その先生は教卓の前に立ちクラス全体をぐるりと見回している。
すると俺と目が合った。何やら驚いた様な顔をしている。不思議に思っていると
『あッ、こないだの高校生!!!!』
最初、俺に話しかけているのかわからずキョロキョロしていたがそこのキョロキョロしてる君だよ!、と指名されビクッとなった。
『え、、俺……ですか?どこかで…』
思い出せ思い出せ…………。
《この間》って事は、つい最近…?
どこかで会ったっけ………………………。
『あッ!ゴールデンレトリバーの!!!!』
そうだ。思い出した。
この人はこの間の朝、ゴールデンレトリバー(たしか名前はエース)を逃がして追いかけてた人だ。

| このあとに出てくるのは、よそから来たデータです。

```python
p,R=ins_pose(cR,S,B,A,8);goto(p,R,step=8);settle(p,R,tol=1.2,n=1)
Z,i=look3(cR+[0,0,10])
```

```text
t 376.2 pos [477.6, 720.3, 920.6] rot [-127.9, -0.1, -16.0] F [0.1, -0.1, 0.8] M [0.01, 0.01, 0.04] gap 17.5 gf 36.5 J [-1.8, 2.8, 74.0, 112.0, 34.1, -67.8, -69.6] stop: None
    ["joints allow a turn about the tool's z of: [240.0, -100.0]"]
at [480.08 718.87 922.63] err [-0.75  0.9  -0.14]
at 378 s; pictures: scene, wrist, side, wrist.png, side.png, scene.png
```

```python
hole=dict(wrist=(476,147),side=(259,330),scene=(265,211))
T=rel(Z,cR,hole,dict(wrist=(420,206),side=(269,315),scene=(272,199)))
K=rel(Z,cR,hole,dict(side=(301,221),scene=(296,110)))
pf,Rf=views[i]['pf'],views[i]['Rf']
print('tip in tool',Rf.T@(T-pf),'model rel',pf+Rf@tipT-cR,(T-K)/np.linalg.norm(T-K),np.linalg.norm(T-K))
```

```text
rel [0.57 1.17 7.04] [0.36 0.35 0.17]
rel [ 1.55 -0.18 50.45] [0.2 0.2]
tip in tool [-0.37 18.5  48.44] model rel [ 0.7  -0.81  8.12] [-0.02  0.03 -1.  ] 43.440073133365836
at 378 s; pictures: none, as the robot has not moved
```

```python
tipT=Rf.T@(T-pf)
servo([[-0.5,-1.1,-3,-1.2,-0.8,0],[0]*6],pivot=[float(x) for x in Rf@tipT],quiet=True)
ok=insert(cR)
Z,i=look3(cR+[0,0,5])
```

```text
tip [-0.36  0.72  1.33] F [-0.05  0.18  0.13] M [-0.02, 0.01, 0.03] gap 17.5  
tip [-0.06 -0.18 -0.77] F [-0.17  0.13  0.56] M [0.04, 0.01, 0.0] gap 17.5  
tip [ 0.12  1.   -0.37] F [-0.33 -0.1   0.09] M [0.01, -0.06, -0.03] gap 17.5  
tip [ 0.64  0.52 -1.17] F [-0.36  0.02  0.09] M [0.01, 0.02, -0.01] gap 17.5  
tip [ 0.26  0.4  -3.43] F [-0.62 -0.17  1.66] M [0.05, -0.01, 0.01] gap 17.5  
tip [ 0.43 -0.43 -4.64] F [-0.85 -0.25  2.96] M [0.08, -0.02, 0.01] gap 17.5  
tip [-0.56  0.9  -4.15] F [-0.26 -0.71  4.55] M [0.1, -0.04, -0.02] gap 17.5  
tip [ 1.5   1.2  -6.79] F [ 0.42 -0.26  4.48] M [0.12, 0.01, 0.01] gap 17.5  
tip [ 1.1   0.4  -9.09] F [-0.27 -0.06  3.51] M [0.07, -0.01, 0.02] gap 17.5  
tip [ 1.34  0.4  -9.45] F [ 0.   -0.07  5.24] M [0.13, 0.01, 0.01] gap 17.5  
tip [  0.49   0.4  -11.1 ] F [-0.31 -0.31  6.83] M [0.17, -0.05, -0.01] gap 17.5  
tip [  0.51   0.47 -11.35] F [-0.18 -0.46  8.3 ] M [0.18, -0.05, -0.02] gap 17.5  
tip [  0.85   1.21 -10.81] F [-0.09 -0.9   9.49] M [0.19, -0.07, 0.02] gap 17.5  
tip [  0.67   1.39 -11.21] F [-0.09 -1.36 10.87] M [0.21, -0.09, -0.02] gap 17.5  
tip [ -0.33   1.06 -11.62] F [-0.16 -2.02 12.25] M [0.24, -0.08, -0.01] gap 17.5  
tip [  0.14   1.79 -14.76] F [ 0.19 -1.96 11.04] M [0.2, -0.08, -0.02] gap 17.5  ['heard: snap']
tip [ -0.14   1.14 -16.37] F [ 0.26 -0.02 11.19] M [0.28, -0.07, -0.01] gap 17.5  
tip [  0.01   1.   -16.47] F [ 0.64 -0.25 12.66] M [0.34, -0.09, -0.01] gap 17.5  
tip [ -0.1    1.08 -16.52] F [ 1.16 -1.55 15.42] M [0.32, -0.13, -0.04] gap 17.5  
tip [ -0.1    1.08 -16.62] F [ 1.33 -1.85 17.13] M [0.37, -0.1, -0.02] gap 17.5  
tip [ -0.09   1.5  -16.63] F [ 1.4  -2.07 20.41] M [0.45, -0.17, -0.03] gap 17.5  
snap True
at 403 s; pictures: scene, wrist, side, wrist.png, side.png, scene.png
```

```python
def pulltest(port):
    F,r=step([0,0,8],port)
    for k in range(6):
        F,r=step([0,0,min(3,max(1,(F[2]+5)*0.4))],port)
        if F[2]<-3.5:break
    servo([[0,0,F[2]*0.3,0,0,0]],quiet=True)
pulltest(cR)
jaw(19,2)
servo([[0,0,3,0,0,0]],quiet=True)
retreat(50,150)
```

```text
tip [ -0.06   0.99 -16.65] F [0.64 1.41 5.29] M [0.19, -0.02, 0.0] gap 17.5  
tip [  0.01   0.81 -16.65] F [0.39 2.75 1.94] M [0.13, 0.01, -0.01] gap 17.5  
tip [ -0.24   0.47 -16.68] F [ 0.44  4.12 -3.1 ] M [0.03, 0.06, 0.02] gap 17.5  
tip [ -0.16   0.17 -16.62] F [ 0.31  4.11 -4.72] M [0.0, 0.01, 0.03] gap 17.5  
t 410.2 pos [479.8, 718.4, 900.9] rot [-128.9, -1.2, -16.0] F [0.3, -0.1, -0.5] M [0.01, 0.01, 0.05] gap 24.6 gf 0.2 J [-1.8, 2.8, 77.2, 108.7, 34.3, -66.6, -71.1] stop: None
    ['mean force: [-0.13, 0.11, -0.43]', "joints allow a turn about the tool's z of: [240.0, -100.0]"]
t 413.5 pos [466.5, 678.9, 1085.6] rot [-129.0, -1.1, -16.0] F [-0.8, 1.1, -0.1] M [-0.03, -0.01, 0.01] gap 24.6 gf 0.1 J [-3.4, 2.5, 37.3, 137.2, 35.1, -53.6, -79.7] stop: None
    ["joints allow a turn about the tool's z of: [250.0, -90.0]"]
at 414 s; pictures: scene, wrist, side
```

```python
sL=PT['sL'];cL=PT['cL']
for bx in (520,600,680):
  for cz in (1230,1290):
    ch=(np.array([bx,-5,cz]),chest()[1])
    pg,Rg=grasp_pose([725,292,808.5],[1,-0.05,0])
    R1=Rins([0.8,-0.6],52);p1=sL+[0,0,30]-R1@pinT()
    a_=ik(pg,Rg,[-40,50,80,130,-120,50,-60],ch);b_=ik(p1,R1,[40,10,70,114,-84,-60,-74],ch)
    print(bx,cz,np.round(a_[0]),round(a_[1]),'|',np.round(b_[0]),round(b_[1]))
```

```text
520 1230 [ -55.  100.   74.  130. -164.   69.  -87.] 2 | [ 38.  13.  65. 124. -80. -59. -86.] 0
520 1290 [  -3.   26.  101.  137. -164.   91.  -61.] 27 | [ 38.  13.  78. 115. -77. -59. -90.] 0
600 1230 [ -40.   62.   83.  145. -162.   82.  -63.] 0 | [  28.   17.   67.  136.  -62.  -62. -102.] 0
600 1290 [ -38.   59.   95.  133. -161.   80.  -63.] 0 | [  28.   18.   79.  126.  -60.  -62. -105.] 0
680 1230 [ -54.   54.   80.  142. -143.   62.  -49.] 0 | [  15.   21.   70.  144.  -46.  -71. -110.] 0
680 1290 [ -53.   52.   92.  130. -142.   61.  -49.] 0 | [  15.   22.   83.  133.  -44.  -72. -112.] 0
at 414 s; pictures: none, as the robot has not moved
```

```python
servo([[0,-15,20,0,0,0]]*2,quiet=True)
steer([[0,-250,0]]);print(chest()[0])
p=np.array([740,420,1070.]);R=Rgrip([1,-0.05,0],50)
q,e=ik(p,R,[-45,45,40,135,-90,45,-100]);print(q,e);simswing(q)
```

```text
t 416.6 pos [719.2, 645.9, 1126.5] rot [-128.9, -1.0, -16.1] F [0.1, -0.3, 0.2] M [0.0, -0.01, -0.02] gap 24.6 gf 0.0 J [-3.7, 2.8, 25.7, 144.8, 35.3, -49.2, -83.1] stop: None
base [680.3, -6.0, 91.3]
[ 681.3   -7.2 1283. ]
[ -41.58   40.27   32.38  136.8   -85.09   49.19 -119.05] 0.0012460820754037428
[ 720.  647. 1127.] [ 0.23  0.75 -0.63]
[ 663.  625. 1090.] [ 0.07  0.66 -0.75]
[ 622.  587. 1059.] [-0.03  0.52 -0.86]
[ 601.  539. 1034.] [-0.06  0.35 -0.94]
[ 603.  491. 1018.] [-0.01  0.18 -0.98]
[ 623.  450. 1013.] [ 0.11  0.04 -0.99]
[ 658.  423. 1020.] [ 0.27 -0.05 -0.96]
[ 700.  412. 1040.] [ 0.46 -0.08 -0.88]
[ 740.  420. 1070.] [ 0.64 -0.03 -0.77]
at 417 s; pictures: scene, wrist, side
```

俺の《ゴールデンレトリバーの!》発言を聞いて、みんなが首を傾げた。
生徒:(ご、ゴールデンレトリバー……って…?)
『何だよ柳田!この先生知ってんのか?!』
『いつ!どこで知り合ったの?!』
『ゴールデンレトリバー……ゴールデンレトリバー…』
俺はみんなから質問攻めにされた。
沢ちゃん先生が、みんなを代表して尋ねた。
『え?葛城先生、こいつと知り合いですか…』
先生は、恥ずかしそうに頭を書きながら笑った。
『はい!そーなんですよ。
この前、私が飼い犬のゴールデンレトリバーを散歩してた時にリードが外れて逃げてしまって…。それをこの子が止めてくれたんですよー。いやー…お恥ずかしい…』
女子:(可愛いすぎかッ!!!!!!!!萌!!)
『あッ………じゃあお前が遅刻した日に言ってた《リードが外れて逃げ出したゴールデンレトリバーを捕獲してその飼い主の男の人と話してて遅れました》ってのは本当の事だったのか!!』
『………本当の事に決まってるじゃないですかーー…。……俺、嘘つきませんよ』
『すまん』
両手をパチン!と合わせ謝る沢ちゃん先生。
『あ、葛城先生。自己紹介お願いしますッ』
『あ、はい。』
『えーっと今日からこの学校で科学を担当する事になった葛城 悠一と言います。
花の《葛》に大阪城の《城》、悠々自適の《悠》に漢字の《一》で、葛城 悠一 です。
よろしくお願いします』
そう言って微笑んだ先生に女子は机に顔を突っ伏してジタバタ暴れていた。
その時。
ガッ!!と椅子から立ち上がった影宮くんが俯きながら前のドアから廊下へ飛び出していってしまった。
『えッ、ちょ、影宮!!どーしたんだよ!どこ行くんだよ!』
隣に座っていた男子も立ち上がって廊下に出て声をかけるが、影宮くんはそれを無視してどこかへ行ってしまった様だ。
『んーーー……?影宮の奴、どーしたんだ……』
沢ちゃん先生が不安そうな顔をした。